Na epístola, o Doutor das Gentes faz uma contraposição entre si mesmo e os “falsos apóstolos” que procuravam minar seu trabalho. Assim sendo, é fácil detectar, ao longo do texto bíblico, as características do verdadeiro embaixador de Jesus Cristo. Passemos a considerar algumas delas.
Eleito por Deus
“Paulo, apóstolo de Jesus Cristo pela vontade de Deus” (II Cor 1, 1).
Logo nas primeiras palavras da epístola, São Paulo assinala a sua vocação: apóstolo de Jesus Cristo. Essa é a sua identidade, sua credencial, sua definição.
Outra verdade, porém, se manifesta claramente no texto sagrado: ele recebe sua missão diretamente de Deus. É pela vontade divina que o homem se eleva à altíssima condição de enviado do Senhor. Trata-se de um dom, uma graça que nenhuma força humana pode conceder ou usurpar.
Sinal de contradição
“Somos para Deus o perfume de Cristo entre os que se salvam e entre os que se perdem. Para estes, na verdade, odor de morte e que dá a morte; para os primeiros, porém, odor de vida que dá a vida” (II Cor 2, 15-16).
Mesmo sendo um emissário de Deus, o verdadeiro apóstolo não goza da aceitação de todos. Alguns o têm como um portador de morte. Ele é um sinal de contradição! Os seus ouvintes ver-se-ão impelidos a tomar uma atitude definida: acolher ou rejeitar.

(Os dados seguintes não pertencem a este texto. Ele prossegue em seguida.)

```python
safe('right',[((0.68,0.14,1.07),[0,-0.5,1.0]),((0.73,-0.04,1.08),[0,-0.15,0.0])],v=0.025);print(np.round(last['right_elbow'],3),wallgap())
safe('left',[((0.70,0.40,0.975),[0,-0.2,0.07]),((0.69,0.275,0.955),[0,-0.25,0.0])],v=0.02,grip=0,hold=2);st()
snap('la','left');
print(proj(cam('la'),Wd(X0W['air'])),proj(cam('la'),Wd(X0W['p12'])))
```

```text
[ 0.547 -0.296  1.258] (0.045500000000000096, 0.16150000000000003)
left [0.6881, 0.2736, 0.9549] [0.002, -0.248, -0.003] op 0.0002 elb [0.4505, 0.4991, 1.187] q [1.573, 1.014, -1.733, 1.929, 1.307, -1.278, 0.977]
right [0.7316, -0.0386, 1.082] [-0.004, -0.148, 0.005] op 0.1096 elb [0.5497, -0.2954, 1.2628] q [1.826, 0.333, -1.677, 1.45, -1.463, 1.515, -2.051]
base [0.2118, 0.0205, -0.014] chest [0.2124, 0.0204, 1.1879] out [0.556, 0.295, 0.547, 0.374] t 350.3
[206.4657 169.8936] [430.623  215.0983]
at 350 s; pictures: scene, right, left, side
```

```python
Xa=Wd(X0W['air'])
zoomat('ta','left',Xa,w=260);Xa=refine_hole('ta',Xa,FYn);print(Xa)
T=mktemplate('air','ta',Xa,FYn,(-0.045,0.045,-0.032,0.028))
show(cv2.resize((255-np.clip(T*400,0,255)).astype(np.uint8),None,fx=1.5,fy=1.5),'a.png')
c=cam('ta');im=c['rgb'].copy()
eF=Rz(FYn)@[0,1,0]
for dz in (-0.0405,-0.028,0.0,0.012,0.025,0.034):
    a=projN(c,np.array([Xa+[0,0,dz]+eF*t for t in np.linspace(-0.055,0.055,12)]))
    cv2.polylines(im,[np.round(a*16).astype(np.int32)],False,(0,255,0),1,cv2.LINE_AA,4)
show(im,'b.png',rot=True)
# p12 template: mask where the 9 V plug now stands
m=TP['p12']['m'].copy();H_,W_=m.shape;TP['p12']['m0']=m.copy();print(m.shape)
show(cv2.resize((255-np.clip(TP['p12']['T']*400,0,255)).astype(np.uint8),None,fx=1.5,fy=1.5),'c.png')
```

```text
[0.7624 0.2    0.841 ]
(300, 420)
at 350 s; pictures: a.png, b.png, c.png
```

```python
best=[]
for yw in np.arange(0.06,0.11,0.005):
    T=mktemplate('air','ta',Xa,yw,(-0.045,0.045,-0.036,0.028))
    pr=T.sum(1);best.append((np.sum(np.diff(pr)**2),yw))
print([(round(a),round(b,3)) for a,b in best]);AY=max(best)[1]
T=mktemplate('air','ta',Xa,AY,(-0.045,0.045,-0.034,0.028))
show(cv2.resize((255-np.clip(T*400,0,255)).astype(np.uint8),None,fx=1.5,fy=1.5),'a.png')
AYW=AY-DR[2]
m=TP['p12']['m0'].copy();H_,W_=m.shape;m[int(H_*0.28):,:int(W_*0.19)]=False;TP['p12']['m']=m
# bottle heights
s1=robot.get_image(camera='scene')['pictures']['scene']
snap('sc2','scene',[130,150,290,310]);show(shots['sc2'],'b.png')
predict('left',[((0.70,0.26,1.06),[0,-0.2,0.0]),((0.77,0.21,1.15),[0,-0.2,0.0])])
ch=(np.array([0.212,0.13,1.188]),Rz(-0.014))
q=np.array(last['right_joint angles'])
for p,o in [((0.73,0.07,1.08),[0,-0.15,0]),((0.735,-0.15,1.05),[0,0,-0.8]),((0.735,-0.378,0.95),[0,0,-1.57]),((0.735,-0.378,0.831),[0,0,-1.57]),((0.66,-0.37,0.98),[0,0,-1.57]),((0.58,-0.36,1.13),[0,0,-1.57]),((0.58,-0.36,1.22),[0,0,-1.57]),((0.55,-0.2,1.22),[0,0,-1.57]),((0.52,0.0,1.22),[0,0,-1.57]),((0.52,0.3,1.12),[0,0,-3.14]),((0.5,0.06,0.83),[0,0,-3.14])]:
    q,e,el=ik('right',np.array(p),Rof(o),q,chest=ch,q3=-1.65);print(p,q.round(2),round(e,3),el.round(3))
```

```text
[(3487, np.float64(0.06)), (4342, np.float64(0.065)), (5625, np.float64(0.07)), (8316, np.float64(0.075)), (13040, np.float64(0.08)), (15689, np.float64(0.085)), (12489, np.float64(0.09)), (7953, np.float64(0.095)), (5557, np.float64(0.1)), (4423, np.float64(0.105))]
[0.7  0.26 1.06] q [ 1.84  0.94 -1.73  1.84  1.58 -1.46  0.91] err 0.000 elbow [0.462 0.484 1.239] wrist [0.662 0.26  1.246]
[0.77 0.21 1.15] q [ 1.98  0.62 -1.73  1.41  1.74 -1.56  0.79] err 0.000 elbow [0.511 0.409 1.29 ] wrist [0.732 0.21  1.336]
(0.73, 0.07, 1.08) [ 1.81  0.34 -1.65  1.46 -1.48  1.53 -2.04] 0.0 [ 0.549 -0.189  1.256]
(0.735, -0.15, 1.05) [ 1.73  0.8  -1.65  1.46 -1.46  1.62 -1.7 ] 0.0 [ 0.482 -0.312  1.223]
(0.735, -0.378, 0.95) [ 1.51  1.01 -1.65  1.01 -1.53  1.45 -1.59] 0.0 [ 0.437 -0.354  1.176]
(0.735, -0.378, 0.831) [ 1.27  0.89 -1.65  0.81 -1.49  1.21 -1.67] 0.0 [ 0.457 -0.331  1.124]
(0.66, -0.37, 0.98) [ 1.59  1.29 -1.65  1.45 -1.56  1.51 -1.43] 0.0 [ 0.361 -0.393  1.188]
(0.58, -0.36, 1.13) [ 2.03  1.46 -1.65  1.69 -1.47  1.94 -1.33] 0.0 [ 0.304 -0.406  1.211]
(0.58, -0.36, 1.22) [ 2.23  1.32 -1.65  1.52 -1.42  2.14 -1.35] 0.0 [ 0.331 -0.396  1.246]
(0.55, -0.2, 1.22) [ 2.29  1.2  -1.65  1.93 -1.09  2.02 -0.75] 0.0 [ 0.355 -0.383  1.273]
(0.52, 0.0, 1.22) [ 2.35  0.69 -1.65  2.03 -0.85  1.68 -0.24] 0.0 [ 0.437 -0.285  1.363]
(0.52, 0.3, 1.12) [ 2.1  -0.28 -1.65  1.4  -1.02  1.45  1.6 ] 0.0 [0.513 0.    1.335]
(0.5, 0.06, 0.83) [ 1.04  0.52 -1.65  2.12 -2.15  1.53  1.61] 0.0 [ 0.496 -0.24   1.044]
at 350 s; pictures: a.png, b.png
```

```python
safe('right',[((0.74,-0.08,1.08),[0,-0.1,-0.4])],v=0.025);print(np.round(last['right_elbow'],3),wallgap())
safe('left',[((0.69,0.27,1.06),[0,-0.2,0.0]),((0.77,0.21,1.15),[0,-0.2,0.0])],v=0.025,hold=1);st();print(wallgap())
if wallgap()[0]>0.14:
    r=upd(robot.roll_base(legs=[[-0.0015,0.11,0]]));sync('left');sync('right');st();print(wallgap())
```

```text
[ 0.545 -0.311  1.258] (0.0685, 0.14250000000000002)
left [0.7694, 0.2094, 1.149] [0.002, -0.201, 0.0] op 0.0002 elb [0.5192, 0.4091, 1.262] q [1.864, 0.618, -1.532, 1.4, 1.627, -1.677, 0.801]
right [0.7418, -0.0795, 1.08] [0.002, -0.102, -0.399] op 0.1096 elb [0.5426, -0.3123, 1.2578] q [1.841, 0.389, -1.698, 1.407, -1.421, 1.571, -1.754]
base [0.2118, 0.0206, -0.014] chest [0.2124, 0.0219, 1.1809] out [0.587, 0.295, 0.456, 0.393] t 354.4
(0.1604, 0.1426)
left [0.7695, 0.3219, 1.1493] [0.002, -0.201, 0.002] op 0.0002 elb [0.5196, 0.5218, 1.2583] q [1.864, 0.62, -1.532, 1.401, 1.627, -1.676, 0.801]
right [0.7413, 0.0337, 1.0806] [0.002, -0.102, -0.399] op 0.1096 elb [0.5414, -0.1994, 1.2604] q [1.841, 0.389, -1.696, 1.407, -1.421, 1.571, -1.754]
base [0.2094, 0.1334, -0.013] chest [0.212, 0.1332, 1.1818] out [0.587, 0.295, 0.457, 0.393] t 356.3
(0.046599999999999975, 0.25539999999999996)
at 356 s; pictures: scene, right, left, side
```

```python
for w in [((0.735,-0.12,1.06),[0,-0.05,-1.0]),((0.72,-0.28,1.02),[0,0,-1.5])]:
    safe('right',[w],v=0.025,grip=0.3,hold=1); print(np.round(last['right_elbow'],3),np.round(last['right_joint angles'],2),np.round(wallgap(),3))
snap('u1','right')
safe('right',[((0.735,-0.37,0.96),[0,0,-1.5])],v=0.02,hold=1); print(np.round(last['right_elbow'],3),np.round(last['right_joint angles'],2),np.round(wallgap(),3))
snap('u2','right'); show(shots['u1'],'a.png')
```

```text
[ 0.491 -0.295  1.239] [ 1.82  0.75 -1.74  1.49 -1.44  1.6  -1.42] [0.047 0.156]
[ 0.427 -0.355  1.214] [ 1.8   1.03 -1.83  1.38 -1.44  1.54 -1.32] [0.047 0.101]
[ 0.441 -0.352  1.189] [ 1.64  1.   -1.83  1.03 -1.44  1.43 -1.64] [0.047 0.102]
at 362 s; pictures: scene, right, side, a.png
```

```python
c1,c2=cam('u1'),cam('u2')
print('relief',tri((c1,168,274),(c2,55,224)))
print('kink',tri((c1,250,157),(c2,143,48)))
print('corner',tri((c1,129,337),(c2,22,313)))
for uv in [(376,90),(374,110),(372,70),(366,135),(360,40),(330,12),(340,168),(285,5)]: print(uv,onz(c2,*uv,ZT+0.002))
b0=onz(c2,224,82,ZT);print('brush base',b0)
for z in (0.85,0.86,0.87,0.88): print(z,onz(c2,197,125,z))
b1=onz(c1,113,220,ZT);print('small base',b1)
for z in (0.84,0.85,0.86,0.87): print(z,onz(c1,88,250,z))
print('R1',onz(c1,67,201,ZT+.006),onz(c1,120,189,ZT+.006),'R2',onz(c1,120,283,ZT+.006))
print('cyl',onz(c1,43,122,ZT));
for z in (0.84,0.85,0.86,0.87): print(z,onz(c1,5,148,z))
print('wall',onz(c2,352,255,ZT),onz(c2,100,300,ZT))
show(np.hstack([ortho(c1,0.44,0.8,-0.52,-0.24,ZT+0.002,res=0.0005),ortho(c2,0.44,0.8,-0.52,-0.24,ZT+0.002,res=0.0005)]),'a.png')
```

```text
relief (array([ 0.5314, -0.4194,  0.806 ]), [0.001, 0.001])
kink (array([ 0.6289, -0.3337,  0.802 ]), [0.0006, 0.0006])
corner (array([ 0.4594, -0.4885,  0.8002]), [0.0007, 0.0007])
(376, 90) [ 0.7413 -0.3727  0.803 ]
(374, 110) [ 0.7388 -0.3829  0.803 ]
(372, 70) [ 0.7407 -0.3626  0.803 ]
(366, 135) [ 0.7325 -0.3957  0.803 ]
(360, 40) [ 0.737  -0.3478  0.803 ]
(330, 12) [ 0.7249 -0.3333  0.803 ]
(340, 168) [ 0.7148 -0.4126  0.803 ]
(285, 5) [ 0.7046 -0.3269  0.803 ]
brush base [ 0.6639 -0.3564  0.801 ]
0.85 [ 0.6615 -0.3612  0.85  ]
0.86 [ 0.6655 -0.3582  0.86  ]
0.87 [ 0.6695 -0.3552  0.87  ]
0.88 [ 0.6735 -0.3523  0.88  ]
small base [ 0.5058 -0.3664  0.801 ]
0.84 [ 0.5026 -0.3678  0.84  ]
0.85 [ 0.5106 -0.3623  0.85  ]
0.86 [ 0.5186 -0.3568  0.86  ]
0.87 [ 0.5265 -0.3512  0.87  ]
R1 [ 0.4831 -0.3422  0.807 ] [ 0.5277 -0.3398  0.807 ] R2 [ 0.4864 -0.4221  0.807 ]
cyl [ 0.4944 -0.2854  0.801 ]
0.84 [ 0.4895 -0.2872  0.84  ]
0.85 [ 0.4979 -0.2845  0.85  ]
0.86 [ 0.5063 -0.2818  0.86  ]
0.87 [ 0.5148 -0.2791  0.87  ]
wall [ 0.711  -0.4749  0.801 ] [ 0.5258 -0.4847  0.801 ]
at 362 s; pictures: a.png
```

A adesão traz consigo a admiração; enquanto a rejeição, o ódio.
Uma qualidade assim pareceria incoerente e até contraditória com a missão apostólica, que tem por finalidade salvar o maior número possível de almas; entretanto, não é. Querer a salvação de todos não implica automaticamente em que todos queiram ser salvos.
Para aqueles que fazem pouco caso do próprio destino eterno, a figura do apóstolo torna-se insuportável. É o que explica São João Crisóstomo, ao comentar o trecho acima citado: “Quem caminha para a perdição só pode reprovar a si mesmo. Diz-se que os porcos são sufocados pelo perfume, e a luz, como já disse, cega os olhos doentes. A natureza das coisas boas é assim: não só cura o que é semelhante a ela, como destrói o que lhe é contrário; desta maneira, a sua força se mostra fortíssima”.2
Apóstolo de Cristo ou servo de Belial?
“Não vos prendais ao mesmo jugo com os infiéis. Que união pode haver entre a justiça e a iniquidade? Ou que comunidade entre a luz e as trevas? Que compatibilidade pode haver entre Cristo e Belial? Ou que acordo entre o fiel e o infiel? Como conciliar o Templo de Deus e os ídolos?” (II Cor 6, 14-16).
Eis aqui mais um predicado fundamental do verdadeiro apóstolo de Jesus Cristo, enunciado claramente por São Paulo: integridade!
Quem possui esse chamado deve precaver-se em relação às ações que atentam contra ele; e, por isso, precisa estar ciente de que, no caminho da fidelidade, não há espaço para iníquas composições.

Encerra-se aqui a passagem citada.